Homilia wygłoszona podczas Eucharystii była wspaniałą lekcją historii, zwłaszcza dla licznie zgromadzonych w katedrze harcerzy. - Dziś w katedrze św. Floriana celebrujemy rocznicę smutną, krwawą,
nasz swoisty holocaust - mówił abp Głódź. Przedstawił on pokrótce kontekst jednej z największych zbrodni, jakiej dokonali Rosjanie na Polakach. Zginęło w niej około 20 tys. mieszkańców prawobrzeżnej
Warszawy. - Ktoś powie: Po co celebrować klęski? Naturalnie, łatwiej celebrować zwycięstwa - mówił abp Głódź i podkreślił, że ciągle musimy pamiętać o najważniejszych wartościach, takich jak
wiara, rodzina, tradycja. Nie możemy ich zagubić zwłaszcza gdy przychodzi nam żyć na styku pseudowartości, które wpychane w codzienne życie powodują dysharmonię społeczną. Tworzy się swoiste pojęcie małżeństwa,
a wartość życia ludzkiego od poczęcia do śmierci jest często podważana i wykpiwana aż po proponowanie eutanazji. - Pielęgnujmy to, co jest wartością najwyższą w naszym życiu i co ma odniesienie
do Boga i wolności naszej Ojczyzny - podkreślał abp Głódź.

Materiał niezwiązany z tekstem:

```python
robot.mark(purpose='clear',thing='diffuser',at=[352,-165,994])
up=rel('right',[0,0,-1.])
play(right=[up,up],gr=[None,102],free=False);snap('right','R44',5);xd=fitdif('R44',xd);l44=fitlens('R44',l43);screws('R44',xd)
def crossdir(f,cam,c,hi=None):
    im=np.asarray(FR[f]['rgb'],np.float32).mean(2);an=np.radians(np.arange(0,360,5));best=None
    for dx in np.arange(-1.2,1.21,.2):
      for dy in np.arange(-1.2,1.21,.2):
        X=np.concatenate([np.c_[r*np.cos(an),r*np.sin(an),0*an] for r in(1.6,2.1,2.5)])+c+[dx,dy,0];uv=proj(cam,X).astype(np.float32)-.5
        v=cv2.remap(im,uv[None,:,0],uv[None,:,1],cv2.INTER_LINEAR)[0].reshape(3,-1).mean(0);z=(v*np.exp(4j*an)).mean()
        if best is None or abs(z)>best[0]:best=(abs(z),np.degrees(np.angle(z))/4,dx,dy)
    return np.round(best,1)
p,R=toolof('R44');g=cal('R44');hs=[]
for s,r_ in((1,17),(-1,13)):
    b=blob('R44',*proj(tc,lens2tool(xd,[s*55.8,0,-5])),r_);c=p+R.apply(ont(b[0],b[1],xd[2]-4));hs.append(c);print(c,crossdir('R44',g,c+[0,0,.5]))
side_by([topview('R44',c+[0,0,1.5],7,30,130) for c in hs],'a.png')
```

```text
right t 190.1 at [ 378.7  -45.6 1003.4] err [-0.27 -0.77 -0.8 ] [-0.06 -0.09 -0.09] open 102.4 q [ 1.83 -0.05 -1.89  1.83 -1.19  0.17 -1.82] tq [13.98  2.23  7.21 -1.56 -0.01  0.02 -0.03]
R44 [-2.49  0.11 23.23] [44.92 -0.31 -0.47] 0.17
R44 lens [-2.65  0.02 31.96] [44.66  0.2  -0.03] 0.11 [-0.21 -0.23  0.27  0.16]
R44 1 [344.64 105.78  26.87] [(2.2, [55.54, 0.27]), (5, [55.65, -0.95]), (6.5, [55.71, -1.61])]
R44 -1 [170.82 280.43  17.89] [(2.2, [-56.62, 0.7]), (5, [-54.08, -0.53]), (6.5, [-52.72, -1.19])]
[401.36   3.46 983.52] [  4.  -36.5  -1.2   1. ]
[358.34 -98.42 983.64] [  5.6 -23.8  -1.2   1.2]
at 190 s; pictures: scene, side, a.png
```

Po Mszy św. przedstawiciele Związku Harcerstwa Polskiego i Związku Harcerstwa Rzeczypospolitej a także Akcji Katolickiej złożyli w katedrze kwiaty pod tablicą upamiętniającą Tadeusza Kościuszkę.
Dalsza część uroczystości odbyła się przy krzyżu upamiętniającym rzeź Pragi. Obecni byli - podobnie jak na Mszy św. - burmistrzowie Pragi Północ, Pragi Południe, Białołęki i Targówka,
przedstawiciele władz stolicy. Były okolicznościowe przemówienia, odśpiewano pieśń Konfederatów Barskich, złożono wieńce. Prawosławni odśpiewali litanię za zmarłych. - Ofiary rzezi Pragi uważamy
za męczenników, którzy złożyli ofiarę największą, ofiarę krwi za wolność naszej Ojczyzny - mówił ks. Anatol Szydłowski, proboszcz soboru katedralnego św. Marii Magdaleny. Modlitwę w intencji ofiar
rzezi Pragi odmówił też ks. kan. Adam Krukowski, proboszcz parafii katedralnej św. Floriana. - Spraw Panie, aby szczególnie narody sąsiadujące, a nawet przecież w jakiś sposób bratnie, nie prowadziły
morderczych wojen, wzajemnie się nie zabijały, nie pragnęły innym odebrać ziemi i ich zniewolić - mówił ks. Krukowski.
Krzyż Jezusa Chrystusa nas jednoczy - powiedział na zakończenie uroczystości abp Sławoj Leszek Głódź. Podziękował on braciom prawosławnym, a także wszystkim obecnym.